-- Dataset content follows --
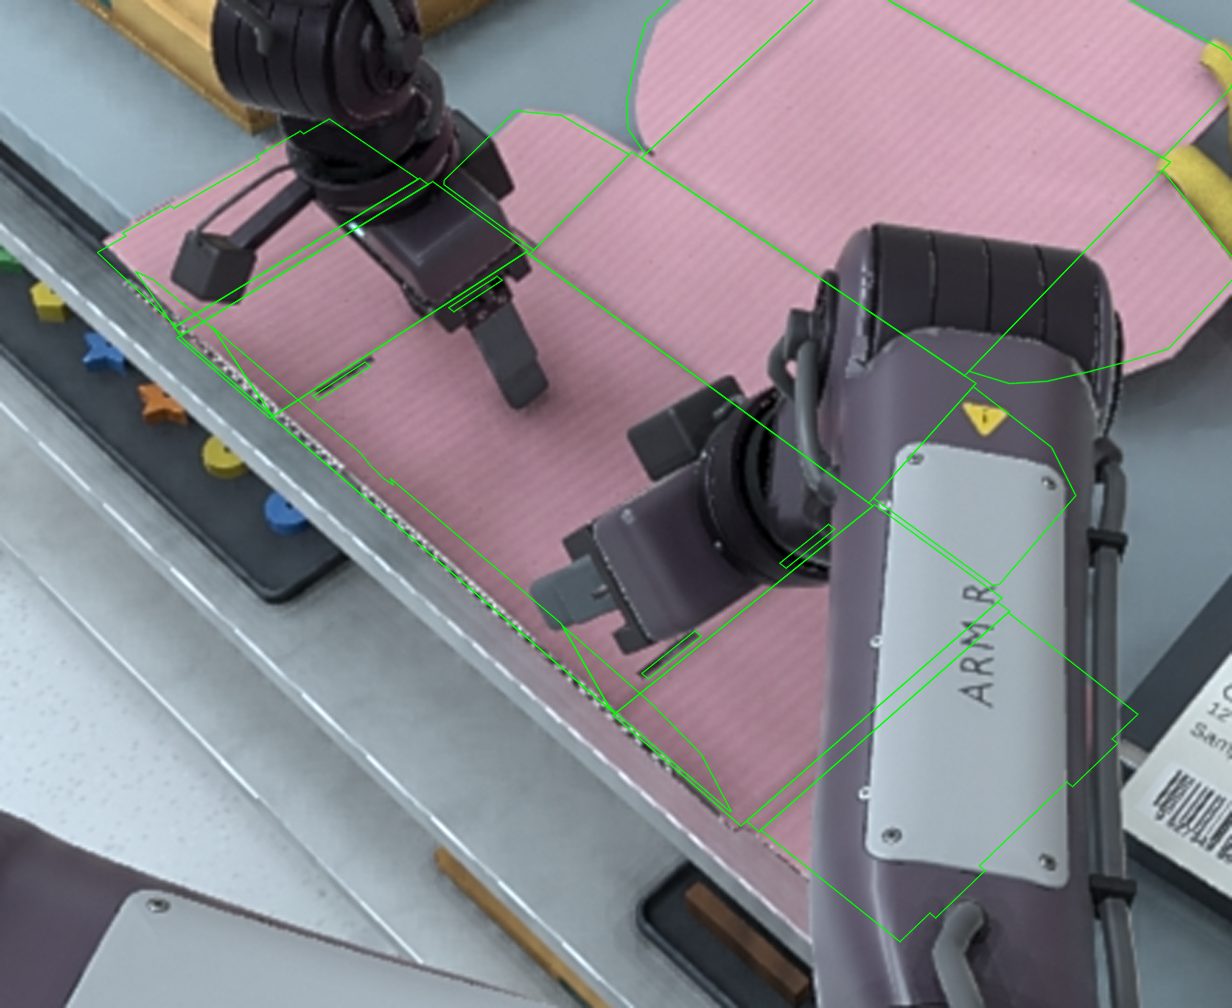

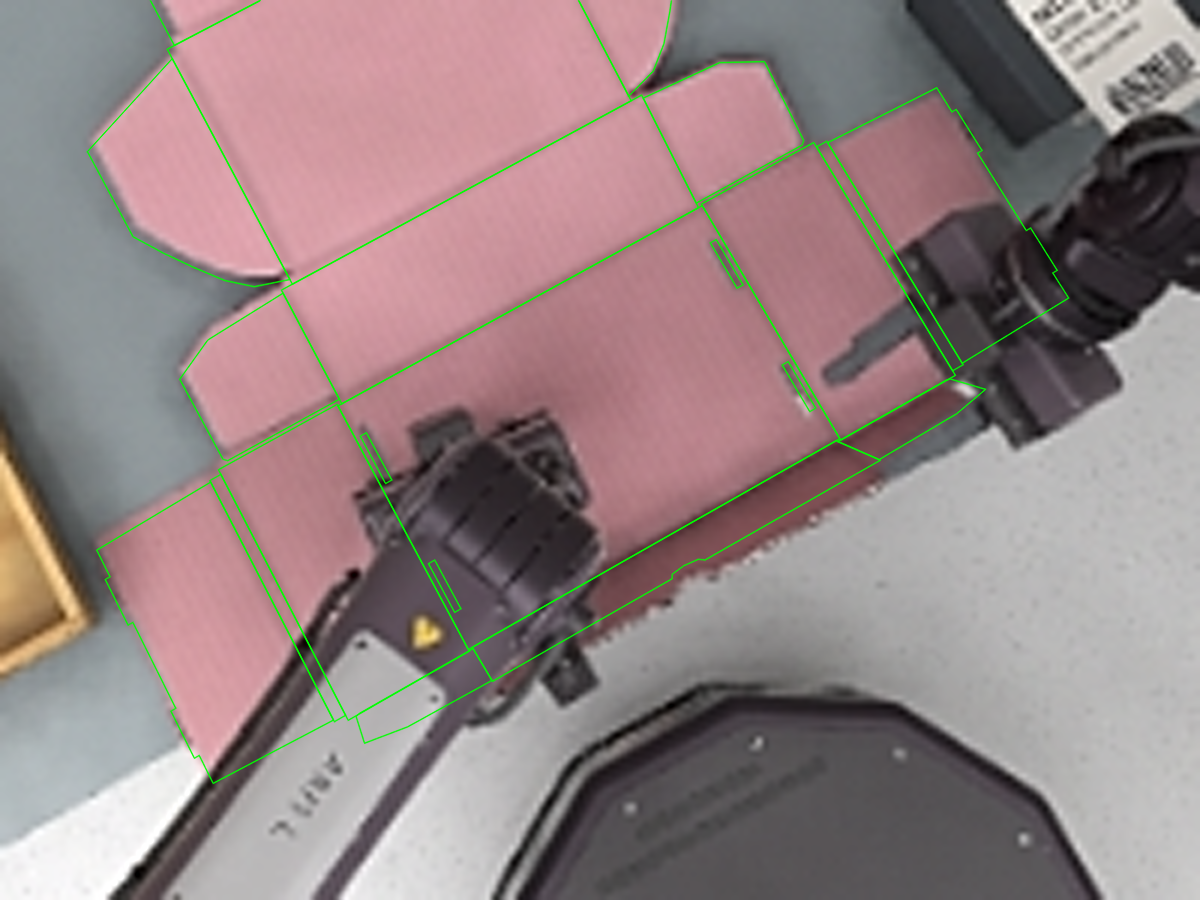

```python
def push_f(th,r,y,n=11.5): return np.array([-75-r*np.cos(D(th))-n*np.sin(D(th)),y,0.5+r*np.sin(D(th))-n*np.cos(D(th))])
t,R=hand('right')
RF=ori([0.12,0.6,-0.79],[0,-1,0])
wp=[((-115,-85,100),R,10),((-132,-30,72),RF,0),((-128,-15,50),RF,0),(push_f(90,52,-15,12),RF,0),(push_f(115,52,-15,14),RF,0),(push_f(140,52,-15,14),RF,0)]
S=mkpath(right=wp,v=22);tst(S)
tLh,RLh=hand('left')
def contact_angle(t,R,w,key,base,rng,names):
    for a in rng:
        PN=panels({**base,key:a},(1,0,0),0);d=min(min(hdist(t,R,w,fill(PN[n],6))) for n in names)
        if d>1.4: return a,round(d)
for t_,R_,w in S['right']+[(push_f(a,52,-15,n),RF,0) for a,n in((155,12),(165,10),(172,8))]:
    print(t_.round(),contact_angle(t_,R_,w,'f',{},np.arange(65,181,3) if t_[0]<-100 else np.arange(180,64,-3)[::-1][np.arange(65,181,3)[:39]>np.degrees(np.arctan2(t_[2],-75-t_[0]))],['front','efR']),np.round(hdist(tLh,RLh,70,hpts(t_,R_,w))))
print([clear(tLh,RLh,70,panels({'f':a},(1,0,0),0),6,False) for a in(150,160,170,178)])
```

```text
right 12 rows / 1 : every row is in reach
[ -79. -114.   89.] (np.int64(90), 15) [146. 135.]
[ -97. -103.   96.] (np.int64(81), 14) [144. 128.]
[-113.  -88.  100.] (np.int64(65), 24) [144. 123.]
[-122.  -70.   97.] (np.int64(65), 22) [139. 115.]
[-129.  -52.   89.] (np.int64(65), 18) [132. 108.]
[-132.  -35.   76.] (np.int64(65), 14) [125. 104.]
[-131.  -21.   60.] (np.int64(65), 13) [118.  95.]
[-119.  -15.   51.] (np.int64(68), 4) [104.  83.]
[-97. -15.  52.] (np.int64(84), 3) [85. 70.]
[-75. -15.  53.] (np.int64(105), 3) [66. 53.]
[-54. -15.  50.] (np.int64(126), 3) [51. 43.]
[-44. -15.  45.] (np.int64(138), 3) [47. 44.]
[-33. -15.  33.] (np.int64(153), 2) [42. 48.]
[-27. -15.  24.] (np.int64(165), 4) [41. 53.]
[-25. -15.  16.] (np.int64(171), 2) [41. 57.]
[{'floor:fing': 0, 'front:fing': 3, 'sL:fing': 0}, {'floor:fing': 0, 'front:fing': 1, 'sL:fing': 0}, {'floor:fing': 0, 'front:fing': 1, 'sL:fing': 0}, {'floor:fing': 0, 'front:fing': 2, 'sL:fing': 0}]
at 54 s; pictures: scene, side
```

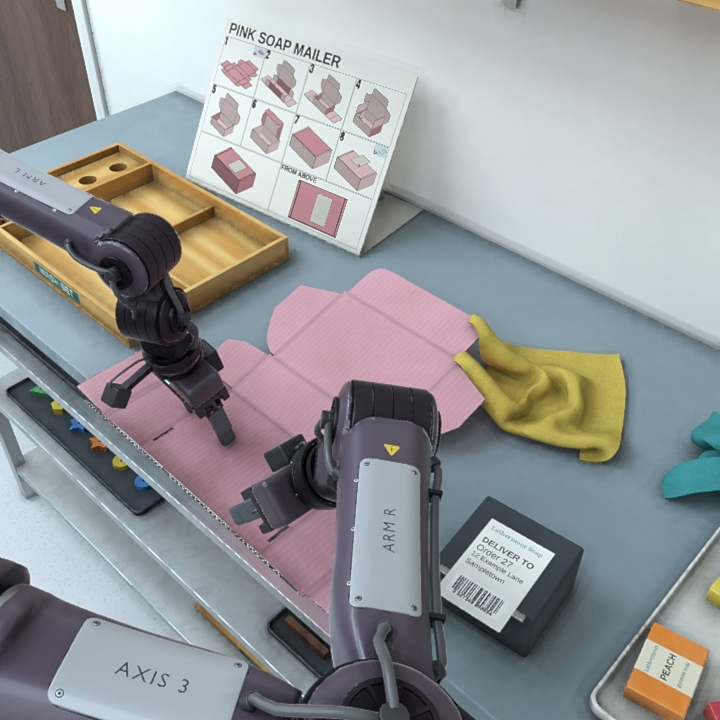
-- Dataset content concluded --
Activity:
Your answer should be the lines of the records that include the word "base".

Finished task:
def contact_angle(t,R,w,key,base,rng,names):
        PN=panels({**base,key:a},(1,0,0),0);d=min(min(hdist(t,R,w,fill(PN[n],6))) for n in names)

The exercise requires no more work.